Now onto our interview
Sarah Richardson: (Interview 1) Hey, we are live from San Diego and I'm so excited to do an executive [00:01:00] interview with Jason Taylor from Panda Health, one of our partners, and coming off of a fantastic city tour dinner here in San Diego tonight. Jason, it's so good to see you.
Jason Taylor (2): It's great to see you too.
Sarah Richardson: Usually we're like running from city to city and wearing yellow hats.
And you have some buddy ears though tonight for the kids. I
Jason Taylor (2): do. They're, unfortunately, I didn't bring them for the shot. That would be pretty
Sarah Richardson: amazing.
Jason Taylor (2): We might do that later. We'll do second take. We'll put the bunny ears on.
Sarah Richardson: It is April Fool's Day.
Jason Taylor (2): We'll give it a shot.
Sarah Richardson: Anything is possible. Yours is pretty amazing.
We've done several city tour dinners together. It's been a minute since we've had one, and I'm so glad you were here in San Diego. We had a full house tonight.
Jason Taylor (2): It was a really good crowd. I thought not only in terms of the number of people who showed up and how full the room was, but the quality of the attendees and the discussion and the thoughtfulness they brought to the topics.

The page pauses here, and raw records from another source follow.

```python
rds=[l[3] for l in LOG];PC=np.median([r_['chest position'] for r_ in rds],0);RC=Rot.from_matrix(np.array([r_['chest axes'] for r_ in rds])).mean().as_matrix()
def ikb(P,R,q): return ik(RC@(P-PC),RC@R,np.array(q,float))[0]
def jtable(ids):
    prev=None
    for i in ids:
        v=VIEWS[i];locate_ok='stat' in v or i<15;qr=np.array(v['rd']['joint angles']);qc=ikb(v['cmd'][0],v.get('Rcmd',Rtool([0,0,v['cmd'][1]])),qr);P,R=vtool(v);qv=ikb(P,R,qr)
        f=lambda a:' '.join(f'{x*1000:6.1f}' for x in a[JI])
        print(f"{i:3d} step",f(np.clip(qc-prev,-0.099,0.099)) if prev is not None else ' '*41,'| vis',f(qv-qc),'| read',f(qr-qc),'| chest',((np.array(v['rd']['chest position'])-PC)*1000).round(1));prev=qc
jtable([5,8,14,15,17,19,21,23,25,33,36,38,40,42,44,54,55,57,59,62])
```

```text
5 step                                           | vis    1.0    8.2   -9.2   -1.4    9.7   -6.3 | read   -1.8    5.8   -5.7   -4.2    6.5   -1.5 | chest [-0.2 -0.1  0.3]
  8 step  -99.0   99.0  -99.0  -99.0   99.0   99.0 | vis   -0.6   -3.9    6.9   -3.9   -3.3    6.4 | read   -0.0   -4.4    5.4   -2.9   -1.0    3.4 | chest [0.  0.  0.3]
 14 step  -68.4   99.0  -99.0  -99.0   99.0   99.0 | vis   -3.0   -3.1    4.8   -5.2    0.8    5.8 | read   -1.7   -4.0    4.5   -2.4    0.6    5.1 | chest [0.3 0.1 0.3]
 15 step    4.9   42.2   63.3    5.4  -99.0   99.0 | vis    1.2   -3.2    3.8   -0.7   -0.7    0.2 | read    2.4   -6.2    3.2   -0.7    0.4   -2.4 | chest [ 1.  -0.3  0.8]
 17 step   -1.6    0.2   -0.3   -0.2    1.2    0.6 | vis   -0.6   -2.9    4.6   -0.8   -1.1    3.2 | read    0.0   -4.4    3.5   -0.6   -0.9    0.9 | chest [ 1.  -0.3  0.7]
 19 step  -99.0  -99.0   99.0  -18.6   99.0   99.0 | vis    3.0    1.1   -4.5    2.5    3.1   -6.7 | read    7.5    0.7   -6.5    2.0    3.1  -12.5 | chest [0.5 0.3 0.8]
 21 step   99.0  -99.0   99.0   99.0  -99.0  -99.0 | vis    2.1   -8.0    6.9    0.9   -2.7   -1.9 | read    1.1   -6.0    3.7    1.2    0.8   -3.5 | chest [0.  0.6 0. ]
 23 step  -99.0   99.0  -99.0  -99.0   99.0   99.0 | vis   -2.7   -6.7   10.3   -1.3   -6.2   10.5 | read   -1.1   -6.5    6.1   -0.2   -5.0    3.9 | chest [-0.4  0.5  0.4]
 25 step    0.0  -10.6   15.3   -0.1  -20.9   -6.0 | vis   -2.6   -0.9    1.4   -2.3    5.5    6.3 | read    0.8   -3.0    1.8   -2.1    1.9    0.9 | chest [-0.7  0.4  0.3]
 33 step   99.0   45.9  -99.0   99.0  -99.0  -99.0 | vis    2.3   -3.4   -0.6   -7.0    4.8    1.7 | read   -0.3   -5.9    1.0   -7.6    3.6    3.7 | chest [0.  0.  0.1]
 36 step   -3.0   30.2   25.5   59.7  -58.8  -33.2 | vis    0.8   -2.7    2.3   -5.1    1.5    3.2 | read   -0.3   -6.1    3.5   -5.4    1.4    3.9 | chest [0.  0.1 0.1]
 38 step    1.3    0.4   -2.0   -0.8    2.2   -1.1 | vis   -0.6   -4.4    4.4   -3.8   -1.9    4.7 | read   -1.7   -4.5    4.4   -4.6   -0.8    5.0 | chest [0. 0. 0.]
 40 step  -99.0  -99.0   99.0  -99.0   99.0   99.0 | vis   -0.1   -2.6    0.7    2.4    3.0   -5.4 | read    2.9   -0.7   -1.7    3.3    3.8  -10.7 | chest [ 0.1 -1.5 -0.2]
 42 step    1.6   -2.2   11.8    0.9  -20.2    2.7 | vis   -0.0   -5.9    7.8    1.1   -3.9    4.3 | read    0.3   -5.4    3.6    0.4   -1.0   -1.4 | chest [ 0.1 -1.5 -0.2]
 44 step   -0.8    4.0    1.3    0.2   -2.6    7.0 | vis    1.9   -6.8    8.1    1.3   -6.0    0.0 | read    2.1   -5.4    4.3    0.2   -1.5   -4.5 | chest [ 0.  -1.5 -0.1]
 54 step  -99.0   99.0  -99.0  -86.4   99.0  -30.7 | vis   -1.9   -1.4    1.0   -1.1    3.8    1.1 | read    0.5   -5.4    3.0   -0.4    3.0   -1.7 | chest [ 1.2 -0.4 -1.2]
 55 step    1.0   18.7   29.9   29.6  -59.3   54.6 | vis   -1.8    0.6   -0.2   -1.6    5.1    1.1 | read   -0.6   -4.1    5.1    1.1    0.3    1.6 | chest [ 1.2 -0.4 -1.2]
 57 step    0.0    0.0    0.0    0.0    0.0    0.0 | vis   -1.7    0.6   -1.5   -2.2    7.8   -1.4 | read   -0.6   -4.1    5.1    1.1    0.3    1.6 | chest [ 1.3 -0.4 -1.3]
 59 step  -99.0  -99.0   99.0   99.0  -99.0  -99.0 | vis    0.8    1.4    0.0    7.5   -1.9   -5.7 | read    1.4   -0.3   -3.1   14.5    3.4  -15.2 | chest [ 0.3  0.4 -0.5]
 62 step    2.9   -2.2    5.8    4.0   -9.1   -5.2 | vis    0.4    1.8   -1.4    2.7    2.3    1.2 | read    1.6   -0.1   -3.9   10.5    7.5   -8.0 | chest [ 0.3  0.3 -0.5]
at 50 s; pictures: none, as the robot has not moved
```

Sarah Richardson: Because cities like San Diego are concentrated and we've made a concerted effort to come to cities where there are only a few health systems because you get a mix of the leaders from those [00:02:00] health systems and their breadth and depth and the expansive the populations they're serving. It is quite incredible to see how many people it takes to get some of these initiatives done.
So when you have three or four people from Scripts, or Sharp as an example. You start to see what this city has to deal with in its three and a half million person population. What were some of the highlights of the conversation that really stood out to you and ways that Panda could influence some of those decisions that they need to make?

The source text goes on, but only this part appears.